AKIBAT HUKUM DARI BULLYING DAN CYBERBULLYING DI LINGKUNGAN SEKOLAH
Perbuatan bullying dapat terjadi terhadap siapa saja, anak-anak pada usia sekolah hingga pada dunia kerja. Akan tetapi, kasus terjadinya perundungan atau bullying paling sering terjadi di lingkungan sekolah, seperti tindakan penindasan, pemukulan, mengolok-olok, intimidasi dan yang lain sebagainya. Namun, seiring perkembangan zaman, bentuk tindakan perundungan mulai bervariasi. Yang dahulu bersifat langsung, dimana perundung dan korban berada di satu tempat, kini dapat terjadi pada dunia maya, masifnya penggunaan media sosial menjadi penyebab transformasi tindakan perundungan, yang dahulunya perundungan terjadi antara pelaku dan korban yang berada di satu lingkungan seperti satu sekolah, satu lingkungan tempat tinggal, kini memiliki cakupan tempat yang semakin luas, mendekati ruang lingkup yang tanpa batas, pelaku dapat berasal dari mana saja tanpa dibatasi ruang. Tindakan perundungan yang terjadi di dunia maya disebut sebagai cyberbullying. Cyber yang atau dalam Bahasa Indonesia disebut siber, yang berarti segala aktivitas yang menggunakan internet. Dan bully yang berarti perundungan. Cyberbullying dapat diartikan sebagai tindakan perundungan yang terjadi di internet/dunia maya. Perkembangan bentuk pelanggaran hukum mengharuskan hukum agar selalu dapat beradaptasi dalam mengatasi perbuatan-perbuatan yang dapat mengganggu hak-hak setiap orang yang dilindungi oleh hukum. Bullying dan cyberbullying di lingkungan sekolah dapat menimbulkan sejumlah akibat hukum yang serius, tergantung pada yurisdiksi dan undang-undang yang berlaku. Di Indonesia, meskipun belum ada undang-undang khusus yang menangani bullying dan cyberbullying, beberapa undang-undang lain bisa digunakan untuk menangani kasus ini. Berikut adalah beberapa akibat hukum dari bullying dan cyberbullying di lingkungan sekolah:
1. Tindak pidana penghinaan dan pencemaran nama baik
a. Cyberbullying, yang sering kali terjadi melalui media sosial, pesan instan, atau platform daring lainnya, bisa dianggap sebagai tindakan penghinaan atau pencemaran nama baik. Dalam KUHP, penghinaan diatur dalam Pasal 310 dan 311 KUHP. Jika cyberbullying merusak reputasi seseorang, pelaku bisa dikenakan sanksi pidana.

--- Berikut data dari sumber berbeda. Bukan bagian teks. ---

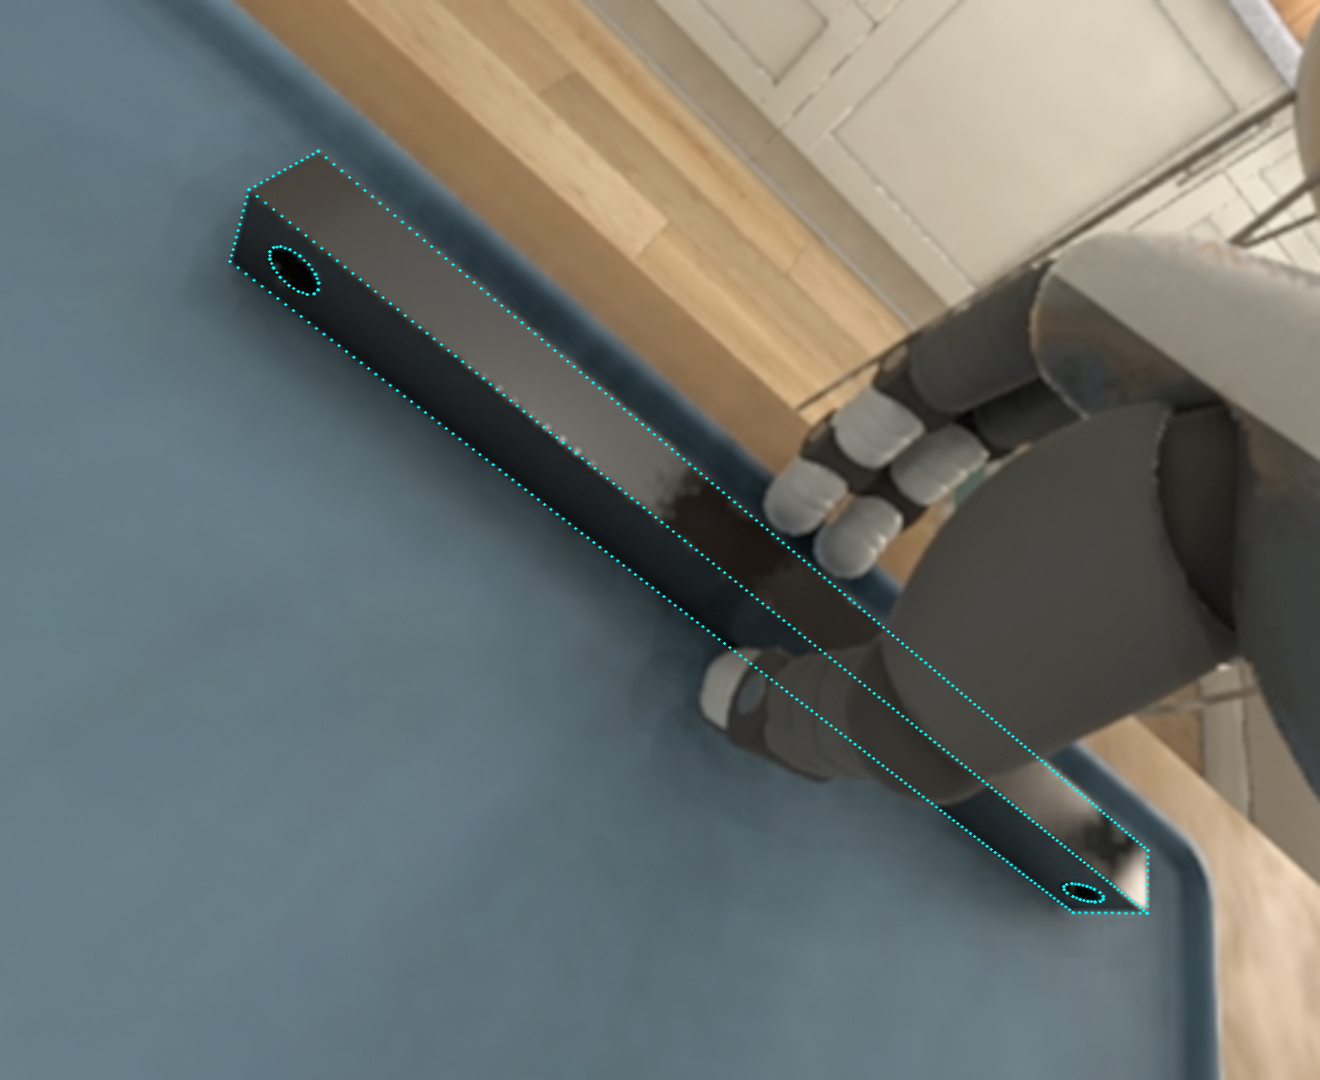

b. UU ITE (Undang-Undang No. 19 Tahun 2016 tentang Informasi dan Transaksi Elektronik) juga mengatur penghinaan dan pencemaran nama baik melalui media elektronik. Pelaku bisa dikenai hukuman penjara hingga 6 tahun dan denda maksimal Rp 1 miliar (Pasal 27 Ayat 3).
2. Tindak pidana kekerasan dan penganiayaan
a. Bullying fisik di sekolah bisa dikategorikan sebagai tindak pidana penganiayaan (Pasal 351 KUHP), di mana pelaku yang melakukan kekerasan fisik terhadap korban dapat dikenakan hukuman penjara hingga 2 tahun 8 bulan.
b. Jika bullying menyebabkan luka berat, maka hukumannya bisa lebih berat sesuai dengan Pasal 354 KUHP.